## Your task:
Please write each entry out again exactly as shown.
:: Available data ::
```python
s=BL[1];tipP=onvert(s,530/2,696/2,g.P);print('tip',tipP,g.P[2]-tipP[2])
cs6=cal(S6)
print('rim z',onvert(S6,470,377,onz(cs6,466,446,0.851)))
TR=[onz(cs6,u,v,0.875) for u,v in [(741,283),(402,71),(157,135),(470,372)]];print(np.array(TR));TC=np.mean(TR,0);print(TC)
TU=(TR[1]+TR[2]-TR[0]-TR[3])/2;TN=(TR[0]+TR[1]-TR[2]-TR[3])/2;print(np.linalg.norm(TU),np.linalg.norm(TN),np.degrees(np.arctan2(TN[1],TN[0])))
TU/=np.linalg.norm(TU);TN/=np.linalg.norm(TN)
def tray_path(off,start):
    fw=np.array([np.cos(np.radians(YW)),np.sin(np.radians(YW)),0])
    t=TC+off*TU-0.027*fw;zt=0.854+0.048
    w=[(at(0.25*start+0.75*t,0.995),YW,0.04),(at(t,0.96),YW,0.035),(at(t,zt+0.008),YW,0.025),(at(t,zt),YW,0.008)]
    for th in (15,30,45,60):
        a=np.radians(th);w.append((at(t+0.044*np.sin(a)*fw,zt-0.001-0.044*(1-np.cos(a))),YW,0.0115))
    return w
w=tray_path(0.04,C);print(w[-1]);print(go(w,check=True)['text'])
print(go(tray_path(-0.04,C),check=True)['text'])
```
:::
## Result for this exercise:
```python
s=BL[1];tipP=onvert(s,530/2,696/2,g.P);print('tip',tipP,g.P[2]-tipP[2])
cs6=cal(S6)
print('rim z',onvert(S6,470,377,onz(cs6,466,446,0.851)))
TR=[onz(cs6,u,v,0.875) for u,v in [(741,283),(402,71),(157,135),(470,372)]];print(np.array(TR));TC=np.mean(TR,0);print(TC)
TU=(TR[1]+TR[2]-TR[0]-TR[3])/2;TN=(TR[0]+TR[1]-TR[2]-TR[3])/2;print(np.linalg.norm(TU),np.linalg.norm(TN),np.degrees(np.arctan2(TN[1],TN[0])))
TU/=np.linalg.norm(TU);TN/=np.linalg.norm(TN)
def tray_path(off,start):
    fw=np.array([np.cos(np.radians(YW)),np.sin(np.radians(YW)),0])
    t=TC+off*TU-0.027*fw;zt=0.854+0.048
    w=[(at(0.25*start+0.75*t,0.995),YW,0.04),(at(t,0.96),YW,0.035),(at(t,zt+0.008),YW,0.025),(at(t,zt),YW,0.008)]
    for th in (15,30,45,60):
        a=np.radians(th);w.append((at(t+0.044*np.sin(a)*fw,zt-0.001-0.044*(1-np.cos(a))),YW,0.0115))
    return w
w=tray_path(0.04,C);print(w[-1]);print(go(w,check=True)['text'])
print(go(tray_path(-0.04,C),check=True)['text'])
```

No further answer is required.